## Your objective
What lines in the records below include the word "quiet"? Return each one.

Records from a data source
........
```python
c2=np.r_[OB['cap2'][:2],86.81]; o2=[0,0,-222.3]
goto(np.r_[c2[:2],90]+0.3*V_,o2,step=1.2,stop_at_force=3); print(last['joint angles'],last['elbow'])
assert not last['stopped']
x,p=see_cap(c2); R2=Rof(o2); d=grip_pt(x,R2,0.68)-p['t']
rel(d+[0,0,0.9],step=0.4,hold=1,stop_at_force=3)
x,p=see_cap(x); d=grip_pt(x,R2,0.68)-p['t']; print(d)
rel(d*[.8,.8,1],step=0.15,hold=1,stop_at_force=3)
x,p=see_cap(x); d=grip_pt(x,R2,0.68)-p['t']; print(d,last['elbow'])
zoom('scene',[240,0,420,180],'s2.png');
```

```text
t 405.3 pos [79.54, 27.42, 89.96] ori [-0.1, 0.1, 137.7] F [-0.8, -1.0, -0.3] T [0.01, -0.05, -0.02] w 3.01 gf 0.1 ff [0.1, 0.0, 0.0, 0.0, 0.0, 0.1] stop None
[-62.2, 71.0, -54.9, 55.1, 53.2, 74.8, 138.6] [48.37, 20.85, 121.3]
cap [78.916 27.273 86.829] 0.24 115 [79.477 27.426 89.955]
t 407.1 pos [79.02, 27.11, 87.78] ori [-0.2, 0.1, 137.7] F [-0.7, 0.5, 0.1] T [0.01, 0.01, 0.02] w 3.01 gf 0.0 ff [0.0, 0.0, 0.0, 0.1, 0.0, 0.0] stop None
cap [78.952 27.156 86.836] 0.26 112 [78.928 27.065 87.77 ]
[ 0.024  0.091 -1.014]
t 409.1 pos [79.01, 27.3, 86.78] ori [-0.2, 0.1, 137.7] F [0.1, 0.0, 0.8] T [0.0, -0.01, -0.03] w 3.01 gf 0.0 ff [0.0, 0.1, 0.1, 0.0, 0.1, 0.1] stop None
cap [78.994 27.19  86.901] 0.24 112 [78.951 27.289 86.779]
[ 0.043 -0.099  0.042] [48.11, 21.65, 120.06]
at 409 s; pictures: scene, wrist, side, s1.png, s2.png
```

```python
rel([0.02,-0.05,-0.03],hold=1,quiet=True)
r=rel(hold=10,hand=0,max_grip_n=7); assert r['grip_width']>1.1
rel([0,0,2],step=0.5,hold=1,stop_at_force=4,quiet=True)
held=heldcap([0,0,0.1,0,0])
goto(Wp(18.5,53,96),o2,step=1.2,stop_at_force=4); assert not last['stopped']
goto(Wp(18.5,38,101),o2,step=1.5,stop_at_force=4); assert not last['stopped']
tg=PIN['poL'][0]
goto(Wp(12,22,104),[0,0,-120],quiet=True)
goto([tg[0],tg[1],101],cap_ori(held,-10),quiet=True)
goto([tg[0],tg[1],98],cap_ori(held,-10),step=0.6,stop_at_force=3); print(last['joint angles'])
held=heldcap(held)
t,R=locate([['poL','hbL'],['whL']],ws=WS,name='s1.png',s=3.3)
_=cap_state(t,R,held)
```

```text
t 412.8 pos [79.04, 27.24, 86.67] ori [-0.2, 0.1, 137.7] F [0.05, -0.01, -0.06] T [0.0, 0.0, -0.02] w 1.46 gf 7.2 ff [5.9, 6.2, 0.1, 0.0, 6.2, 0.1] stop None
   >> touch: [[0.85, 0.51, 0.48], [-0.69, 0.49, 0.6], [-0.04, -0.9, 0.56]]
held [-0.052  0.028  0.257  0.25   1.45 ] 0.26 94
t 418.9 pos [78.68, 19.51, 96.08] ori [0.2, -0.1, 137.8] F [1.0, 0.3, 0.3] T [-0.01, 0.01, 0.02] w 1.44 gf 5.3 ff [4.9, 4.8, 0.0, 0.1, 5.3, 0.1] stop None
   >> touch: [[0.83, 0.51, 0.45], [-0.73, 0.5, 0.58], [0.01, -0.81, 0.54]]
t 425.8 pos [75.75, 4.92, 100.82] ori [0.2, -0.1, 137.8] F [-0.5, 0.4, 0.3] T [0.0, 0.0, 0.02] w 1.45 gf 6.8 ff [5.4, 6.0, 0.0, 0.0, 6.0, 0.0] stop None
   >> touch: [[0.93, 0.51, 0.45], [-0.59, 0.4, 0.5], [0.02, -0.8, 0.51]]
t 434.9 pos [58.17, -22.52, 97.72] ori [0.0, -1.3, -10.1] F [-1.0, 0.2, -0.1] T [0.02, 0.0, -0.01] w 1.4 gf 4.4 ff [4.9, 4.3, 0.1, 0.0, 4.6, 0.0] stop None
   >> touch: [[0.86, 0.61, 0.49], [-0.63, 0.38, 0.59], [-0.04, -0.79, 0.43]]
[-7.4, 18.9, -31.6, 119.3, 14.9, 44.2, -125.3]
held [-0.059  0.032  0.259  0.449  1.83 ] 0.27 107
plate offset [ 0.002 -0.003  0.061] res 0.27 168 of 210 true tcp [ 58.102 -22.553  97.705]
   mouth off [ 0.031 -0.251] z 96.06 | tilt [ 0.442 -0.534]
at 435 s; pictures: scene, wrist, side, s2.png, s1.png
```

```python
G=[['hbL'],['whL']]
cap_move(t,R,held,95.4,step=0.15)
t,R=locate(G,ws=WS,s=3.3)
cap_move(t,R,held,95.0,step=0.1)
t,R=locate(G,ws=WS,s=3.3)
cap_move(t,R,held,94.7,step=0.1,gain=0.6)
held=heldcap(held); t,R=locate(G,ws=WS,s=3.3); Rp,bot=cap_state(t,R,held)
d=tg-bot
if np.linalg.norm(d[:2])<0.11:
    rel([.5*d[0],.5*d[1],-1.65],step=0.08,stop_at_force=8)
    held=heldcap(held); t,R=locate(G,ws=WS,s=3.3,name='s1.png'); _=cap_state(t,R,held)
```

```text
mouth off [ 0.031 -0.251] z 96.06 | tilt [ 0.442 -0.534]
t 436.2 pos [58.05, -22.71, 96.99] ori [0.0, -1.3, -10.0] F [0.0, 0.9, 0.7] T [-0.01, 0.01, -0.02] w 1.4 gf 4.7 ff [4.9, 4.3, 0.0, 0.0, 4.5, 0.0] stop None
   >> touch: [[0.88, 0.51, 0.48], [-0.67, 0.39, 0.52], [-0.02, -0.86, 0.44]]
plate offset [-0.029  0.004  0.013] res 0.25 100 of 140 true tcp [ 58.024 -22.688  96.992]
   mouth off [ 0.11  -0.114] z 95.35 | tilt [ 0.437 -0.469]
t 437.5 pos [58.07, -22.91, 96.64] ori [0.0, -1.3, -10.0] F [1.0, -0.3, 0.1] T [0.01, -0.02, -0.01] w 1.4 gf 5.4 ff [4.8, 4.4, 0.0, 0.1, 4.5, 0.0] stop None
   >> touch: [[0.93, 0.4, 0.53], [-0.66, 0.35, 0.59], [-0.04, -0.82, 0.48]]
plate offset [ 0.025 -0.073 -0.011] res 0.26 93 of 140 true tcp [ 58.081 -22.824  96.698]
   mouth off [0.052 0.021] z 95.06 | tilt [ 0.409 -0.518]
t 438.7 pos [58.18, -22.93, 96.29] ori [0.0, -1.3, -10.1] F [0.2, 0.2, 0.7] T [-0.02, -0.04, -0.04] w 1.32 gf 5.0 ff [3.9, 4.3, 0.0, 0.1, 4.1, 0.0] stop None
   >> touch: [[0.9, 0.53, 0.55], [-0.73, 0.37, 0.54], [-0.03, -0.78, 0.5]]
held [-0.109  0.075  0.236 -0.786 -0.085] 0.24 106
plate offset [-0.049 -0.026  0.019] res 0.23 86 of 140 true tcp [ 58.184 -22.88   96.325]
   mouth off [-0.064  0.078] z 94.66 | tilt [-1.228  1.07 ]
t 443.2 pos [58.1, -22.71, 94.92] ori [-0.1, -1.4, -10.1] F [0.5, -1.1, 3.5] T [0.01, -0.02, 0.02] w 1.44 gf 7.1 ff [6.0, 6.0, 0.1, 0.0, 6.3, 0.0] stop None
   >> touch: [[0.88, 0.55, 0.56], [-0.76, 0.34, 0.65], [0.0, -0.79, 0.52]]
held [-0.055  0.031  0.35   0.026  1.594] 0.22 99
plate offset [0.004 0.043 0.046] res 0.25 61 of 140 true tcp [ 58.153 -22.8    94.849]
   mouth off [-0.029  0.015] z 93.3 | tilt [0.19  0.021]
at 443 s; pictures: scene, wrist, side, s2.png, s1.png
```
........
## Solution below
rel([0.02,-0.05,-0.03],hold=1,quiet=True)
rel([0,0,2],step=0.5,hold=1,stop_at_force=4,quiet=True)
goto(Wp(12,22,104),[0,0,-120],quiet=True)
goto([tg[0],tg[1],101],cap_ori(held,-10),quiet=True)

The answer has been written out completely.